The biggest issue between now and the next election is the cost of living and inflation. In turn, Liz Truss’s macroeconomic choices are the main policy response that matters. Over the next two years, supply-side reforms will not drive growth and incomes– especially given a global downturn. Thatcher’s growth reforms had only just started to work two years into her premiership. Supply-side reforms is necessary but will take time to take effect.
Truss’s macroeconomic decisions, meaning her monetary and fiscal policies, are thus key. There are broadly three approaches possible. It is essential for the country and the Conservative party she chooses the right one. Today’s fiscal event will show us which path she and Kwasi Kwarteng have chosen.
OPTION 1: Low rates while squeezing inflation by cutting people’s incomes
Sunak’s preferred option as Chancellor and the proposal he fought the leadership election on was loose monetary policy (real interest rates will soon hit -10 per cent) and tighter fiscal policy via tax rises to squeeze the deficit and keep interest rates low. He favoured tax rises to interest rate rises. Coupled with inflation this would squeeze disposable income and hopefully this would subsequently bring inflation down over time by reducing demand in the economy.
Workers were to be hit hard. The Bank of England’s prediction of a -7.5 per cent contraction in labour income in 2022 and 2023 (see table 1.E here) – the biggest drop in history – looks optimistic given regular real wages have fallen by 3 per cent this summer. Pensioners too were being clobbered, particularly those with cash savings and the five million households with fixed annuities for their private income.
Sunak aimed to protect asset owners, borrowers (most notably the Government itself), and mortgage holders (especially in London where mortgages are high). Workers and pensioners, especially those on average earnings, would be hit hard to prop up asset prices and a debt bubble – with house price inflation still at double digits. This hurt provincial England to benefit borrowers and house prices, particularly in London.
OPTION 2: Low interest rates with a higher deficit to protect incomes
Boris Johnson (rightly) knew that Sunak’s approach was politically disastrous and economically untested. Therefore he forced Sunak to intervene and protect incomes. The National Insurance threshold rose, and various cheques were issued in the post, totalling £37 billion so far. The result was the highest inflation rate in the G7 and rich world – and while incomes were partially protected, inflation kept rising.

Liz Truss’s second option is continuing this approach of low interest rates while splashing out money. Stopping National Insurance and Corporation tax rises at £30 billion coupled with further help for both low- and moderate-income households to cope with the cost-of-living crisis, all alongside prolonged low interest rates.

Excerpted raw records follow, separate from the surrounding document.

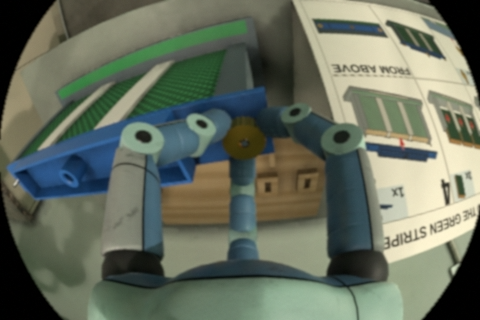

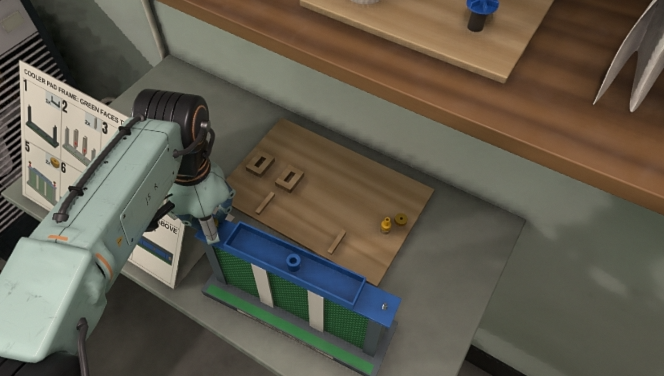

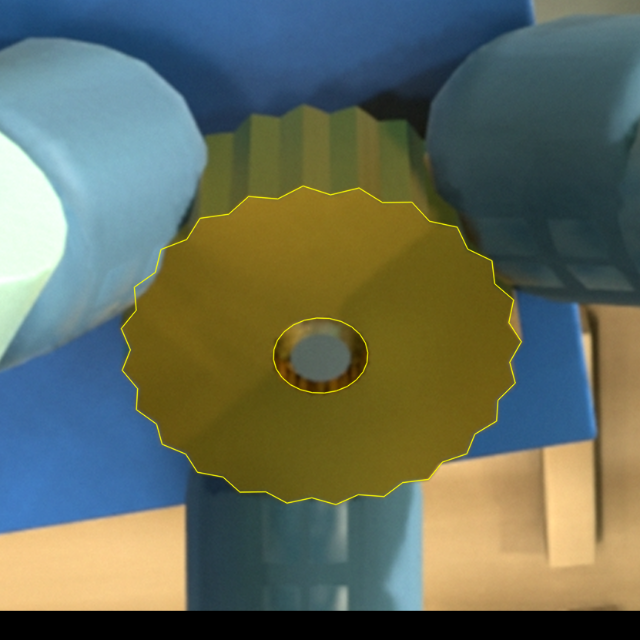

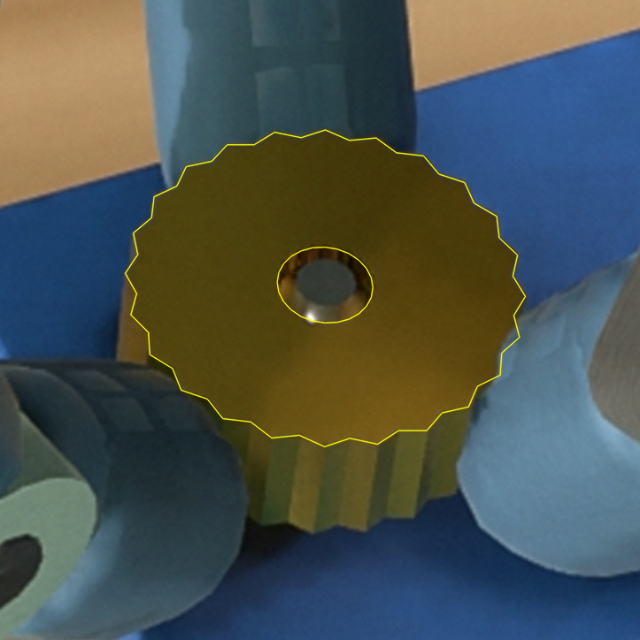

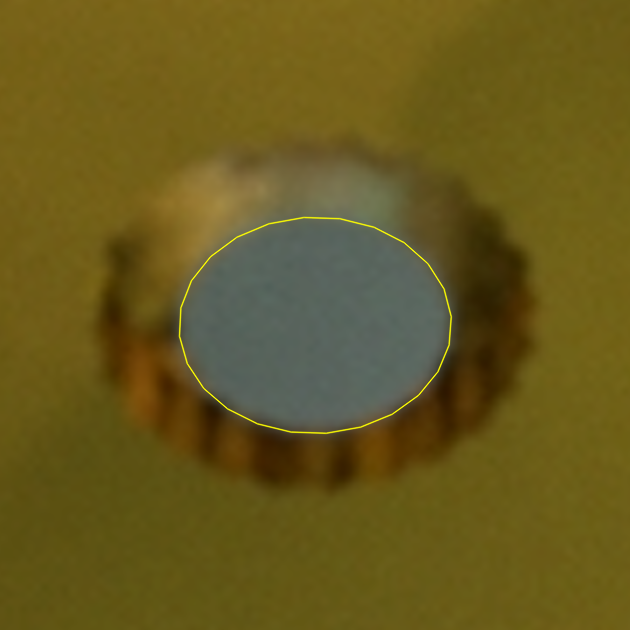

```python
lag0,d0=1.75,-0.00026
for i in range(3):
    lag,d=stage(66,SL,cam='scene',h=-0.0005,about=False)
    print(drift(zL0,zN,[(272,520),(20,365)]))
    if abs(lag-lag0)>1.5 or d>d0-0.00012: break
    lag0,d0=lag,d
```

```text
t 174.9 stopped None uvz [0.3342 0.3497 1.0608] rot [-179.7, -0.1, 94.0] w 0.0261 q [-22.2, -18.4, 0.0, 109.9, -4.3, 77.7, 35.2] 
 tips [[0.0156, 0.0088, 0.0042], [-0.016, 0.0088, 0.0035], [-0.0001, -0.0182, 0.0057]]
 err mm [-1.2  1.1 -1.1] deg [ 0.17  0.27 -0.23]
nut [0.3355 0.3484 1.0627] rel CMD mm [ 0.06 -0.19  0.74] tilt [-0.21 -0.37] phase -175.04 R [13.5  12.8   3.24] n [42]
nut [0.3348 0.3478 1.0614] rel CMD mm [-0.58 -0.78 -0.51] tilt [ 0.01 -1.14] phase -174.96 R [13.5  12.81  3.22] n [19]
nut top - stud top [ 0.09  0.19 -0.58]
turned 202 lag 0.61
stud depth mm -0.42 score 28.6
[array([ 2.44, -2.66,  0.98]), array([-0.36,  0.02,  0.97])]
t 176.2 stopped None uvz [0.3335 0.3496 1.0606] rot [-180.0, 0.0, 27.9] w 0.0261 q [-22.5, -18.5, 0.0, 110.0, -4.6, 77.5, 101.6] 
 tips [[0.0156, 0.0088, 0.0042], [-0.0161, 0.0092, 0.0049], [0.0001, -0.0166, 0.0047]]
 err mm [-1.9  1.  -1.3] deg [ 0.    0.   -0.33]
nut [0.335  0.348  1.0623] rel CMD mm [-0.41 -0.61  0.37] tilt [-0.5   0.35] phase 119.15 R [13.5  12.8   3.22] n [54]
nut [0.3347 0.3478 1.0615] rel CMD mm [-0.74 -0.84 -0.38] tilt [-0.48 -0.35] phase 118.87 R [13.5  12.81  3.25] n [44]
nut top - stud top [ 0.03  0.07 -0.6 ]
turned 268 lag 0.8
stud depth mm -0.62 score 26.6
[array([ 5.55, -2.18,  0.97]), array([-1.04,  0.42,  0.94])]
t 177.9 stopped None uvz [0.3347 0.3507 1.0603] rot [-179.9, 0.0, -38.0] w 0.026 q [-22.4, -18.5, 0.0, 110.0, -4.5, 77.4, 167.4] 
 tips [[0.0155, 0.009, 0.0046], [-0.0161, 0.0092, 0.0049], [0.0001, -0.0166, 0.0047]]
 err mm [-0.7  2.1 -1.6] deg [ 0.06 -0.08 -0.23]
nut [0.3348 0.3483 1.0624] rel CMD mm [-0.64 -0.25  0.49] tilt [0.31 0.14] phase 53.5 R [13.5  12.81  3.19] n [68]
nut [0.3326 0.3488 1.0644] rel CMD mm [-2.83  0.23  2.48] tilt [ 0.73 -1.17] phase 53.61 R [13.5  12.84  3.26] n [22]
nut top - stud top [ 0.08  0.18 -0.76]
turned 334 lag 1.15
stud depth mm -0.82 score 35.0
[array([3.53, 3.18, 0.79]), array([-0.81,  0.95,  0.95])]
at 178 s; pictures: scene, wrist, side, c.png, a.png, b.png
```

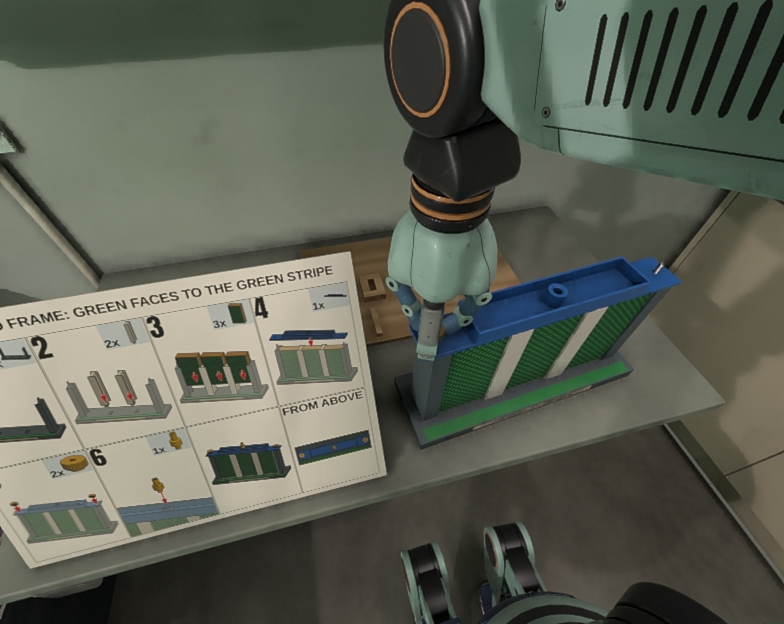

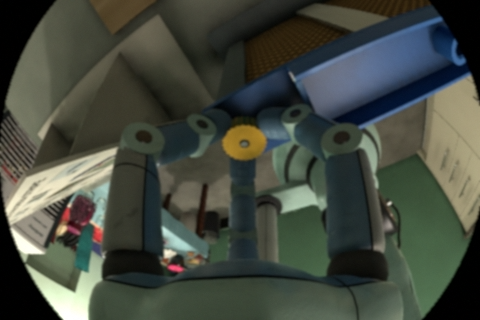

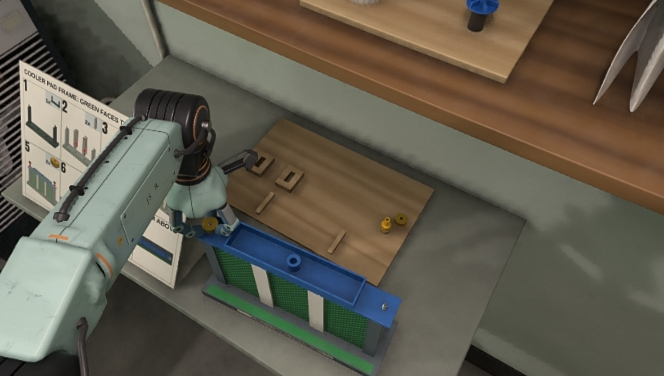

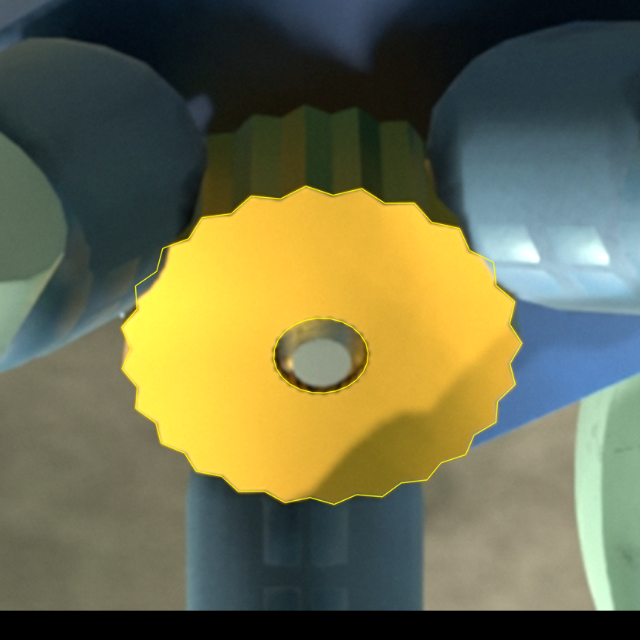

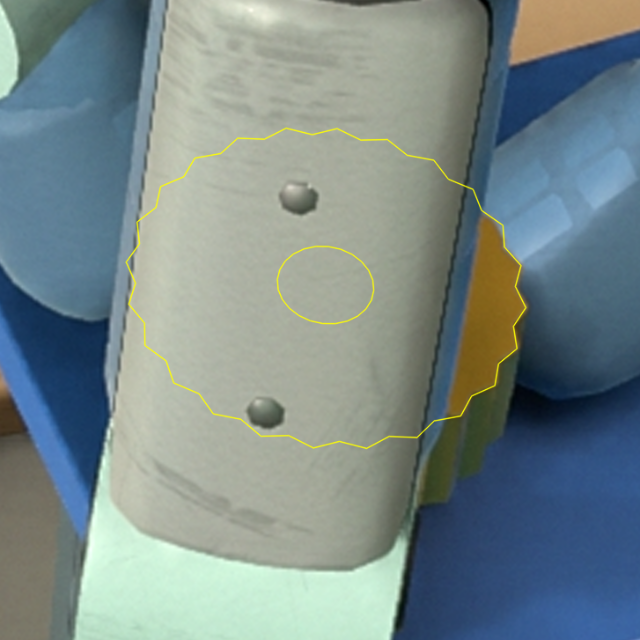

This risks continuing failure and even a 1970s inflationary spiral. Some inflation is embedded next year even if gas prices and food prices stop rising tomorrow. Much of our economy is inflation linked either directly or in practice – e.g. the state pension, benefits, train fares, the minimum wage, while many businesses have yet to raise prices to account for energy bills already in the pipeline. More spending will protect incomes but risks prolonged inflation.
On top of this, by keeping interest rates low the pound falls further versus the dollar, driving inflation as the price of internationally purchased goods and services rises (such as energy bought overseas). Each 10 per cent fall against the dollar tends to push prices up by 2.7 per cent over three years, around half in year one.
OPTION 3: Boosting incomes while cutting inflation via higher interest rates
The final option is tighter interest rate policy plus a looser fiscal policy centred around driving down inflation.
Some tax cuts (like those on fuel duty and VAT on fuel) directly cut inflation. Tax cuts on high effective marginal rates on labour quickly create more goods and services by boosting labour supply (like raising the income tax threshold encourages households on low and average wages to boost total hours). This was part of the reason for the Coalition’s ‘jobs miracle’, set out here. A similar effect (including for GPs) is likely at the 63 per cent effective tax rate just above £100,000.
Tax cuts can be coupled with increases in benefits for low and moderate-income households, (such as the state pension, universal credit, or child benefit). A package will be needed to support small businesses around energy prices.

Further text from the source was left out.